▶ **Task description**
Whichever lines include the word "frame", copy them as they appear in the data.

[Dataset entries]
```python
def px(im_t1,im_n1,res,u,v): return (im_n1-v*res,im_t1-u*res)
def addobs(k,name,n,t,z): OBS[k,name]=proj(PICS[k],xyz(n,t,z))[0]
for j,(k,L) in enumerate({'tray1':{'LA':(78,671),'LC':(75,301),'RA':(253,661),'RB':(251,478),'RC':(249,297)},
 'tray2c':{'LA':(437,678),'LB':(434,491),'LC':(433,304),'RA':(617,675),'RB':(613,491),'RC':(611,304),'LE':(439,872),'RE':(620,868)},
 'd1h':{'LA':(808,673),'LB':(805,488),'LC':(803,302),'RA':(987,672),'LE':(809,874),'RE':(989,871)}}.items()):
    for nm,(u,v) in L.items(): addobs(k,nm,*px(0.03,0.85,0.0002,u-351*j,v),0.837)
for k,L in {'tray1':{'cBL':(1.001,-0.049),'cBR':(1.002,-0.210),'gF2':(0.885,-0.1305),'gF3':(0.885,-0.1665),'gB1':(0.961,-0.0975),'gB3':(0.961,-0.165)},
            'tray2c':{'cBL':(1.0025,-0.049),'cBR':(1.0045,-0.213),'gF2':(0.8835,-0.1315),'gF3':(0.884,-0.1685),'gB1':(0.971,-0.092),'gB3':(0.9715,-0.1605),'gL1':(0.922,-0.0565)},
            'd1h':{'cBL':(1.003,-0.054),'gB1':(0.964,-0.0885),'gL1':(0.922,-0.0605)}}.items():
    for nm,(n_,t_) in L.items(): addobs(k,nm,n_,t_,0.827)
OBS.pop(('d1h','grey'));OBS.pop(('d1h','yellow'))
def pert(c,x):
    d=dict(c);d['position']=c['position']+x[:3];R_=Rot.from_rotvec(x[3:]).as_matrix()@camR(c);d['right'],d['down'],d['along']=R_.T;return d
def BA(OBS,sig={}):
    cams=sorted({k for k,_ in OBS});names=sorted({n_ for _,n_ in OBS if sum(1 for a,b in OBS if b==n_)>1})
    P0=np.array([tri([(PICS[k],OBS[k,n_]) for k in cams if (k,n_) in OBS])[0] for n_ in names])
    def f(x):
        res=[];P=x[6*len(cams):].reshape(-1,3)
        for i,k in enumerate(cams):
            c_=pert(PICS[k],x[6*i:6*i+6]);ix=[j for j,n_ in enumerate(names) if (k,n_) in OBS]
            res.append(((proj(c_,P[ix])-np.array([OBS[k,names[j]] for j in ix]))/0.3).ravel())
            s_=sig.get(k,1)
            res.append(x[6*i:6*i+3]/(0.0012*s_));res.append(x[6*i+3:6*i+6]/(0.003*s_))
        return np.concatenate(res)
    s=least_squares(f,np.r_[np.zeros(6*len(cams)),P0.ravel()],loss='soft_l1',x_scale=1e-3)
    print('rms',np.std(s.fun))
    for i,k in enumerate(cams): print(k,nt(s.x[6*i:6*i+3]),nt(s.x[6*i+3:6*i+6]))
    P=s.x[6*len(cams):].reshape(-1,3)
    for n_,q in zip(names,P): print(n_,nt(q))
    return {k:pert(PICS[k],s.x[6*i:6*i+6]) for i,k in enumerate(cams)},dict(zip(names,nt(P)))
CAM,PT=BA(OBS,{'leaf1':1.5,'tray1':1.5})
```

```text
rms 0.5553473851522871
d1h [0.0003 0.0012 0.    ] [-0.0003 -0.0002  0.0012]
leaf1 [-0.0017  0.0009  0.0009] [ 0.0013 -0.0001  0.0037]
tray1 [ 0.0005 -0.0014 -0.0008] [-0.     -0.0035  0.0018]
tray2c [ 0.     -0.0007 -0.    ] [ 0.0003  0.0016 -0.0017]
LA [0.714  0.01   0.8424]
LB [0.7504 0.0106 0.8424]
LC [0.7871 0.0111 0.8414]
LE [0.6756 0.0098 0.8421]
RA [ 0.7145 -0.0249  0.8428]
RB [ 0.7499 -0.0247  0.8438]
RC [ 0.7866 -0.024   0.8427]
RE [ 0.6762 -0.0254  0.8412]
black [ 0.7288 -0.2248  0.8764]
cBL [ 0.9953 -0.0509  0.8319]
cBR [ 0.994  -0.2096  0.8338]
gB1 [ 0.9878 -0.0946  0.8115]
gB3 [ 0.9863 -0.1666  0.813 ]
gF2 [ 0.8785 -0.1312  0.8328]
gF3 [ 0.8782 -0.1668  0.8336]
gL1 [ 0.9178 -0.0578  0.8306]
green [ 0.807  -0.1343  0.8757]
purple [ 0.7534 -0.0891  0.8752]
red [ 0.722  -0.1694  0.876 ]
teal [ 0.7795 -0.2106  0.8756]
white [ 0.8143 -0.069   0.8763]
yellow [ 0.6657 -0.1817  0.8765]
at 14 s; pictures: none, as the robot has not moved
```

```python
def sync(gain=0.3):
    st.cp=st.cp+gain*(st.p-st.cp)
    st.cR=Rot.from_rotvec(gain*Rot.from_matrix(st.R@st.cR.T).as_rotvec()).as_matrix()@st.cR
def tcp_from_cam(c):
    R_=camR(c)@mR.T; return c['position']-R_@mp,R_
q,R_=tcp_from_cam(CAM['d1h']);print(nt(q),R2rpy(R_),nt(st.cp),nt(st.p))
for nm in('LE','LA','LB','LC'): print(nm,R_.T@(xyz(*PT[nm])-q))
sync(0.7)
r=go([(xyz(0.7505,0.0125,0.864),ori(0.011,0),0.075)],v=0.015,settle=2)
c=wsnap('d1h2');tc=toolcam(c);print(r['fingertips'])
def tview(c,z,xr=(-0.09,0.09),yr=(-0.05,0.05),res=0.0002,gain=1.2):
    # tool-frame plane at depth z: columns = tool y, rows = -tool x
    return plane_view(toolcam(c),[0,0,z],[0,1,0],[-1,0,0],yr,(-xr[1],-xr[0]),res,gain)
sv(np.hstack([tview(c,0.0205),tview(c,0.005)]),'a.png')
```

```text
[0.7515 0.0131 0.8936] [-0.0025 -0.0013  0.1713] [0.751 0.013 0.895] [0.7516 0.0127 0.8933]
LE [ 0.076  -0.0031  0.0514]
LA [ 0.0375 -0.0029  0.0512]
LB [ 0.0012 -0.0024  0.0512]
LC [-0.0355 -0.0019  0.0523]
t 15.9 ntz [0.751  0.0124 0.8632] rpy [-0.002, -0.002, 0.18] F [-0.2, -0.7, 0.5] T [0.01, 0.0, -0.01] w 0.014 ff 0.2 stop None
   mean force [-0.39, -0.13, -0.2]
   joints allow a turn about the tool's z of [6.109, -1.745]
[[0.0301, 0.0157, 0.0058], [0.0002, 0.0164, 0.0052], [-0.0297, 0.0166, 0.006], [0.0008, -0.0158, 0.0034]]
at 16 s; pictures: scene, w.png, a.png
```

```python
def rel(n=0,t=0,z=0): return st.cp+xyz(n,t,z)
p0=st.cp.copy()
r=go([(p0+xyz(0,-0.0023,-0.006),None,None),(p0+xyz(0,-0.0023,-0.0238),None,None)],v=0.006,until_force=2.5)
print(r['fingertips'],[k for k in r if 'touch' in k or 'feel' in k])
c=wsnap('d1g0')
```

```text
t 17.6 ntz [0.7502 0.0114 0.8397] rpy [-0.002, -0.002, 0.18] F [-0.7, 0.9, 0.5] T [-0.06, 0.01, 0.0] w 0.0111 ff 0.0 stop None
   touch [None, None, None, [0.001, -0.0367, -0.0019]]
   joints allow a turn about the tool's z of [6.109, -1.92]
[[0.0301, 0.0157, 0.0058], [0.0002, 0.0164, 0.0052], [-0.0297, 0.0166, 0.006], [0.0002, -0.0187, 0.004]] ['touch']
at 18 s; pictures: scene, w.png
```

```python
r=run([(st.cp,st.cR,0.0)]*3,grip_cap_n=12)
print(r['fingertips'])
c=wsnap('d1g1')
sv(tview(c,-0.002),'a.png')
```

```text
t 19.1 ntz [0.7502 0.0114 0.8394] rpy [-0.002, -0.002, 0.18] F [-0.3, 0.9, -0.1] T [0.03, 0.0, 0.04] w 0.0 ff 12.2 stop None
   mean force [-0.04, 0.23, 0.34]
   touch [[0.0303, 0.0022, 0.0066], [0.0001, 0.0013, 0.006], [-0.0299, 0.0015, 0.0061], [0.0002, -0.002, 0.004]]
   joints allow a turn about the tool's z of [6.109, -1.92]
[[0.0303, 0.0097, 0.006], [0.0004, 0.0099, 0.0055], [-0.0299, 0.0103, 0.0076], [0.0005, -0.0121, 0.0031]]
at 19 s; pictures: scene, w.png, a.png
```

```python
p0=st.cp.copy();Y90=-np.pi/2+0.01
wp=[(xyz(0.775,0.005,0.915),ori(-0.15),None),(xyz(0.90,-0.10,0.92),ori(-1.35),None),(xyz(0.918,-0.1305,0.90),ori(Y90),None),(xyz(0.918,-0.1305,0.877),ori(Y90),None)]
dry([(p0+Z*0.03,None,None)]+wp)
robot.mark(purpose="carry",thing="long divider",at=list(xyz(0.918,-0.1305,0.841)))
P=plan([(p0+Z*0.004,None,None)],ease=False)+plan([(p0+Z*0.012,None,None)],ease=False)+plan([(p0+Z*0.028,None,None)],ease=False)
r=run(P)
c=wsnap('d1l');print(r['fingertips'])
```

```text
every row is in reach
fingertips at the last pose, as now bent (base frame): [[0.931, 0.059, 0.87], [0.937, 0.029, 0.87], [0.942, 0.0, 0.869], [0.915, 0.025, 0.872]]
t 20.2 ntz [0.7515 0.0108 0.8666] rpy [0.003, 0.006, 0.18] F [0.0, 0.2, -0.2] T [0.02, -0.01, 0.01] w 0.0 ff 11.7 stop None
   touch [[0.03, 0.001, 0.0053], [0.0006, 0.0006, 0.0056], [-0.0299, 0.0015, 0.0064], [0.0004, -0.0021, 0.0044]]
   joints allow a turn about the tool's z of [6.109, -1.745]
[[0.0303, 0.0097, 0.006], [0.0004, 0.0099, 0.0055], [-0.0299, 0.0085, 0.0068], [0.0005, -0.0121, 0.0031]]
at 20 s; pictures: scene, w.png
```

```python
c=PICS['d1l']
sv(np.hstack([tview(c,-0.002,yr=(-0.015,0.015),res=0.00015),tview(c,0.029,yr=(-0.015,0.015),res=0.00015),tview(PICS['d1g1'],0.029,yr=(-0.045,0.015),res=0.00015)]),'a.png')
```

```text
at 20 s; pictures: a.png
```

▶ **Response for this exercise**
    # tool-frame plane at depth z: columns = tool y, rows = -tool x
fingertips at the last pose, as now bent (base frame): [[0.931, 0.059, 0.87], [0.937, 0.029, 0.87], [0.942, 0.0, 0.869], [0.915, 0.025, 0.872]]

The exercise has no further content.